Sergiu-Henric Grünberg

Personal information
- Born: 27 July 1947 (age 78) Bucharest, Romania

Chess career
- Country: Romania
- Title: International Master (1985)
- Peak rating: 2425 (January 1987)

= Sergiu-Henric Grünberg =

Romanian chess player

Sergiu-Henric Grünberg (born 27 July 1947) is a Romanian chess player, International Master (IM) (1985), Romanian Chess Championship winner (1985).

== Chess career ==
In the 1980s, Sergiu-Henric Grünberg was one of the leading Romanian chess players. 22 times he reached the final stage of the Romanian Chess Championships and gold (1985) and bronze (1978) medals. With chess clubs University of Bucharest and AEM Timisoara he ten times won Romanian Chess Team Championships.

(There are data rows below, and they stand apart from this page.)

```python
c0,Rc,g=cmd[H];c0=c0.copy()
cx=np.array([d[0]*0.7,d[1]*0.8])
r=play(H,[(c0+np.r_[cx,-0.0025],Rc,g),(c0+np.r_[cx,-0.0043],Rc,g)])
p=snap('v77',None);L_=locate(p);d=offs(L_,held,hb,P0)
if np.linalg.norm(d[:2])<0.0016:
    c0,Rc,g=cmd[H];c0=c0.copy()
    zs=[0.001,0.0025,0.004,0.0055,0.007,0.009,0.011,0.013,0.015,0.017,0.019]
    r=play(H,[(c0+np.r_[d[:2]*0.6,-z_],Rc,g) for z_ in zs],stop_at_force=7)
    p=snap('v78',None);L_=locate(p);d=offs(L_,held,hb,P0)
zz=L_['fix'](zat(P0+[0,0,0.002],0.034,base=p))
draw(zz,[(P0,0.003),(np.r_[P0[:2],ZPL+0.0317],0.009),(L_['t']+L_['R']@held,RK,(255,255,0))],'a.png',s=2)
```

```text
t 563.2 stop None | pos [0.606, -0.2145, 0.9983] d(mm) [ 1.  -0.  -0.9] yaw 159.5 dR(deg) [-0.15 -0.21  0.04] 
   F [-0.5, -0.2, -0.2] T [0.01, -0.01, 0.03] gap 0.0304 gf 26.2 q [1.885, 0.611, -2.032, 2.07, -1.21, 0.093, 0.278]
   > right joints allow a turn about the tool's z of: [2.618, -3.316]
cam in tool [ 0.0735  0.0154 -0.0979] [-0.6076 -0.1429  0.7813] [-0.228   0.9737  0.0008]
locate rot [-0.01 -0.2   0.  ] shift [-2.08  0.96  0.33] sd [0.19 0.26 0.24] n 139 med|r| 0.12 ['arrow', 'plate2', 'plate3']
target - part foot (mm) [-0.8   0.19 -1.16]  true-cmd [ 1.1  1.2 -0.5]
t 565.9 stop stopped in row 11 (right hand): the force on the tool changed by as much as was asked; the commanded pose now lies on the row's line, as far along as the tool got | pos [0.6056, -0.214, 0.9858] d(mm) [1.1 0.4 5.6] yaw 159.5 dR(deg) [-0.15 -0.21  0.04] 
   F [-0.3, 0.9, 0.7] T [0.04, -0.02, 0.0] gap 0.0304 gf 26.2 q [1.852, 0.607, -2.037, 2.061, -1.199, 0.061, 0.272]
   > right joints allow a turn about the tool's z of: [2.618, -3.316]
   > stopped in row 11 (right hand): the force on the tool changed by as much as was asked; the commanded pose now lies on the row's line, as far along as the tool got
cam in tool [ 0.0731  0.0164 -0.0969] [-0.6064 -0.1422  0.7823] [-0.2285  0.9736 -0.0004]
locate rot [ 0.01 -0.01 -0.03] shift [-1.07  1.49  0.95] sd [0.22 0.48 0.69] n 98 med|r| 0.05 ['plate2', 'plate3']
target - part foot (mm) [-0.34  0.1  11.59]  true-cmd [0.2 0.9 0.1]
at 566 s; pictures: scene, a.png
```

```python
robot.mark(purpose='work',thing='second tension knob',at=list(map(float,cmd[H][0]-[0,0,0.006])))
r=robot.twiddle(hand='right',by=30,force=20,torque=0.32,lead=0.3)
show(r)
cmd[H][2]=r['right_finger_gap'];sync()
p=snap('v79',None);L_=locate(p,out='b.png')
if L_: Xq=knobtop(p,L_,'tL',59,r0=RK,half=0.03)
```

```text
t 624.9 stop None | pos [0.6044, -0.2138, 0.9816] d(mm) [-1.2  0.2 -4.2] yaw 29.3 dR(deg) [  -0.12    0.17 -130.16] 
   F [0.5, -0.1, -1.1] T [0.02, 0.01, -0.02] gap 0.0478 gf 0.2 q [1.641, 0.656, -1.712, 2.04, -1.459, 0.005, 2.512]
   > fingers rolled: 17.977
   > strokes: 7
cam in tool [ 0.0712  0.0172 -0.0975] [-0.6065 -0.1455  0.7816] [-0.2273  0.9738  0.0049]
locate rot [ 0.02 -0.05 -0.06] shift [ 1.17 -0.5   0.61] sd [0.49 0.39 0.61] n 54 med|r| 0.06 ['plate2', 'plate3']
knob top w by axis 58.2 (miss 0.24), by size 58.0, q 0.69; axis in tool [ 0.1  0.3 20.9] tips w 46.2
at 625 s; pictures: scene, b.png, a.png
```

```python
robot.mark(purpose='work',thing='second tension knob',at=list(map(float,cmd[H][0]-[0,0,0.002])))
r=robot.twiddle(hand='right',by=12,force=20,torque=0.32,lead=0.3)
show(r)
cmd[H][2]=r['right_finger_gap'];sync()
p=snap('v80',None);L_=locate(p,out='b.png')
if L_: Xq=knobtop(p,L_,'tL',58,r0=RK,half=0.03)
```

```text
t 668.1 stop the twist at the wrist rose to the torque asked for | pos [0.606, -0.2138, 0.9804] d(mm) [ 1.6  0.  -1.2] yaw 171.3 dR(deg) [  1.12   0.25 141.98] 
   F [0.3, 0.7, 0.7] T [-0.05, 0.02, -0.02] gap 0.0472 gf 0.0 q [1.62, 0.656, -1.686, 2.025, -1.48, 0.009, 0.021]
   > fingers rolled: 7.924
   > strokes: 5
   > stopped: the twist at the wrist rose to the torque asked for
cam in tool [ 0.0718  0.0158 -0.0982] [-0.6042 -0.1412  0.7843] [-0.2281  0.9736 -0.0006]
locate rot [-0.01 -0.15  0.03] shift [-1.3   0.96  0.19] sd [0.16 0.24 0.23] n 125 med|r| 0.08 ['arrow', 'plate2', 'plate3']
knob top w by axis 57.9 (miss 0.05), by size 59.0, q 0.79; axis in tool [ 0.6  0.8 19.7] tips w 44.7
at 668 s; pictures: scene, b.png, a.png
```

Sergiu-Henric Grünberg represented the Romanian team in 1st World Team Chess Championship in Lucerne.

In 1985, Sergiu-Henric Grünberg was awarded the FIDE International Master (IM) title.

From 1980 he started chess training, first young people and later also adults. Sergiu-Henric Grünberg worked as a trainer at AEM-LUXTEN in Timișoara, where he also held the title of chess club president. Between the 1982–1998 he was a member of the Central Collegium of trainers in Romanian Chess Federation and from 2006 its president. In the 1990–1992 and 1996–2001 he was the Vice President of the Romanian Chess Federation.

== Personal life ==
In 1970 Sergiu-Henric Grünberg successfully graduated from the Politehnica University of Bucharest Faculty of Electrical Engineering.
He is father of Mihai-Lucian Grünberg (born 1976) who won Romanian Chess Championship in 2003.